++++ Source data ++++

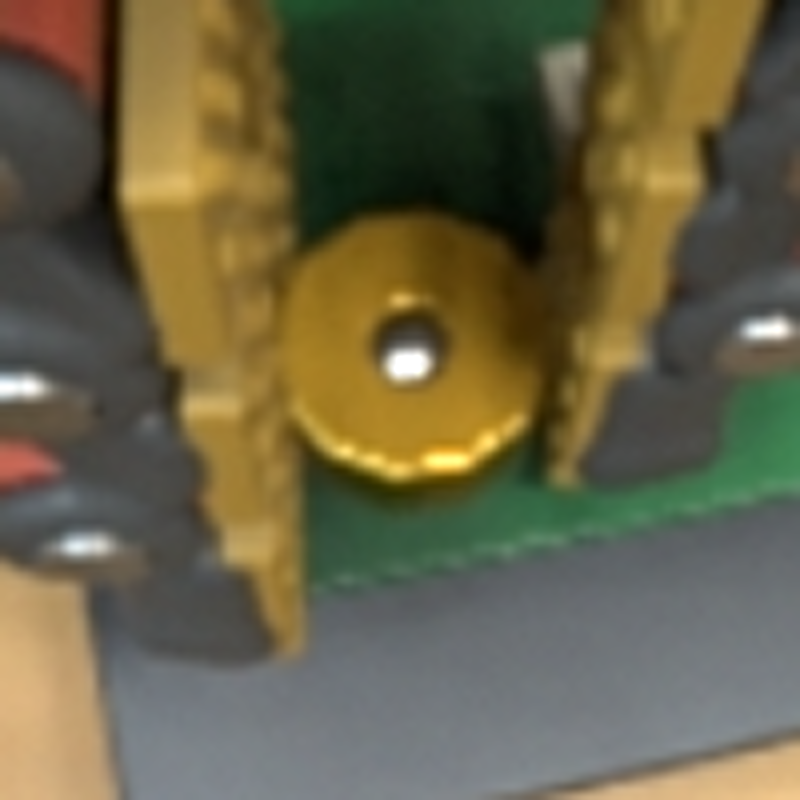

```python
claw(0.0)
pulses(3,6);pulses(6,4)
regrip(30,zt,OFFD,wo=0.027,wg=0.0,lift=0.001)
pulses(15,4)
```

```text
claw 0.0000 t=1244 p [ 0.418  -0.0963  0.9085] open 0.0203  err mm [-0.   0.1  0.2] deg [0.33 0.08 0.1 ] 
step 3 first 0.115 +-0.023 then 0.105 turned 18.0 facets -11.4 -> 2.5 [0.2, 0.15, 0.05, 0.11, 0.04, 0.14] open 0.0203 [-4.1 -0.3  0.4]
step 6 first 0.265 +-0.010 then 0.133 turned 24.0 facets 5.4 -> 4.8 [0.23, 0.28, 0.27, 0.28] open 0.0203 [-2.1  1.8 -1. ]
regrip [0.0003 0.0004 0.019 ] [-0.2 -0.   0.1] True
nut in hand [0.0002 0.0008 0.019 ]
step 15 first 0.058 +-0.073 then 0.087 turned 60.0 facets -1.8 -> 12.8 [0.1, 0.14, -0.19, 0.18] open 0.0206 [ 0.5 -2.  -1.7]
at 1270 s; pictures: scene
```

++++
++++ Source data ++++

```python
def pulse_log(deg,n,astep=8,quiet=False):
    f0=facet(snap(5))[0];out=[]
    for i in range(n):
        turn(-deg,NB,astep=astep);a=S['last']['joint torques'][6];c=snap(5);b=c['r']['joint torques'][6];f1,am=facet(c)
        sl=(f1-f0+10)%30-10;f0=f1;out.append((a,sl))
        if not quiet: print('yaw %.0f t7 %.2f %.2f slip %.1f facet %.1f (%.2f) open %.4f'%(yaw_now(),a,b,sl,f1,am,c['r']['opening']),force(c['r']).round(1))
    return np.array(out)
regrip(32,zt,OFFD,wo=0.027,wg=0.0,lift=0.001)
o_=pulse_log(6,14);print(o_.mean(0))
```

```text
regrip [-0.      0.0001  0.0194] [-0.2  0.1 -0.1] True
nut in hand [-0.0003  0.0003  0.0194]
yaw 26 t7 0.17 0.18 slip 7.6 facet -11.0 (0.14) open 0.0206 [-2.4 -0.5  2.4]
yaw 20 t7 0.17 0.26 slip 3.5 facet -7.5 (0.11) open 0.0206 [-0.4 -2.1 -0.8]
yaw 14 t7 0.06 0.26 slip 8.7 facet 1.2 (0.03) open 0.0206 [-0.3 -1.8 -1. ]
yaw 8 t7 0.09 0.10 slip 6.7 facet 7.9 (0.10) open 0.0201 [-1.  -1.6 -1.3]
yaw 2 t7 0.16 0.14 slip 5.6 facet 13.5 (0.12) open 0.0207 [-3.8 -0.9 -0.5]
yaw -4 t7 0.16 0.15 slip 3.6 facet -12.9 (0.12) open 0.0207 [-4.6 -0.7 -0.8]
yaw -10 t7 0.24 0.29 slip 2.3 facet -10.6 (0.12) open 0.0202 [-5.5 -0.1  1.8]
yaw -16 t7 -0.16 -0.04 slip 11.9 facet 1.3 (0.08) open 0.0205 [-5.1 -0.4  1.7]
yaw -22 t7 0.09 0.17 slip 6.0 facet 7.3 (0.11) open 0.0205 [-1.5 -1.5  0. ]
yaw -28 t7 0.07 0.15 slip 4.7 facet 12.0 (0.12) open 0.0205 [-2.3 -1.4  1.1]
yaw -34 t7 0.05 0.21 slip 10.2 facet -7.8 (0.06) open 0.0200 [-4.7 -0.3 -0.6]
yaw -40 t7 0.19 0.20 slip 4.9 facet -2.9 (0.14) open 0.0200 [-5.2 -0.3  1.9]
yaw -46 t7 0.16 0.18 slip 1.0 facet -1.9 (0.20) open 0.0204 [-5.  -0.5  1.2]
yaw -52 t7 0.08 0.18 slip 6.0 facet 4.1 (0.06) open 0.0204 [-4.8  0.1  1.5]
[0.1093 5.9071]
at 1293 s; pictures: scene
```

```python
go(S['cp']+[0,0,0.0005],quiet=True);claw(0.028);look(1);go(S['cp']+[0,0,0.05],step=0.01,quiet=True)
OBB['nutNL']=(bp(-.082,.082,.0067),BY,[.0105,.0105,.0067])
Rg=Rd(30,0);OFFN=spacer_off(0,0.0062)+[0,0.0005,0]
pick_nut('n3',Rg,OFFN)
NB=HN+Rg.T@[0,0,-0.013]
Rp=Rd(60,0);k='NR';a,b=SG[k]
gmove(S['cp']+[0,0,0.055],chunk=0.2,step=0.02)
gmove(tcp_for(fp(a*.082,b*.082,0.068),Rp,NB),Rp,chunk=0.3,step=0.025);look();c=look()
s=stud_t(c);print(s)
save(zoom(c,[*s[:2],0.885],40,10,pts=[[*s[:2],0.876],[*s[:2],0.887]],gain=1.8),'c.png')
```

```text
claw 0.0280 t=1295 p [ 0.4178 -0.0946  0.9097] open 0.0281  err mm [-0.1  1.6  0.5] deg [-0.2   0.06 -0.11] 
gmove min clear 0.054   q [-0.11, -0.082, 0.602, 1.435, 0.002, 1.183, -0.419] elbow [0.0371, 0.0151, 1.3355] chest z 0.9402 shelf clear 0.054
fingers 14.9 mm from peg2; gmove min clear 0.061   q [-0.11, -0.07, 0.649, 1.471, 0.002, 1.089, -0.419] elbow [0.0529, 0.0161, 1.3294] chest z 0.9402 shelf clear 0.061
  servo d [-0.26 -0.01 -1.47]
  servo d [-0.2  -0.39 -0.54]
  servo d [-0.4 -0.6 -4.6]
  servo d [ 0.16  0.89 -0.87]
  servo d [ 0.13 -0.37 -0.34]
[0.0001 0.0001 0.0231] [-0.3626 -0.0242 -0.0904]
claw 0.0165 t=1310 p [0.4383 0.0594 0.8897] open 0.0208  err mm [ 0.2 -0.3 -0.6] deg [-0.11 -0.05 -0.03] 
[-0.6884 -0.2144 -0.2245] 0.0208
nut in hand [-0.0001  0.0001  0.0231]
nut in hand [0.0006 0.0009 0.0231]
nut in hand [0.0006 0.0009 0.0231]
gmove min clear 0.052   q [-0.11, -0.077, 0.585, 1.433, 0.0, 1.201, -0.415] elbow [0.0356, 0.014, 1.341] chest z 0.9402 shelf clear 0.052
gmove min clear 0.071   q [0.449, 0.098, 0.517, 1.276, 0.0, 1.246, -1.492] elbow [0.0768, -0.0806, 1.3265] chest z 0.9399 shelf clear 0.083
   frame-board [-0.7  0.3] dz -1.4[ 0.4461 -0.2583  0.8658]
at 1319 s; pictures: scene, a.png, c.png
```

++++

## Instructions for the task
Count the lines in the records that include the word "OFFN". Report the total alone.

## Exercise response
2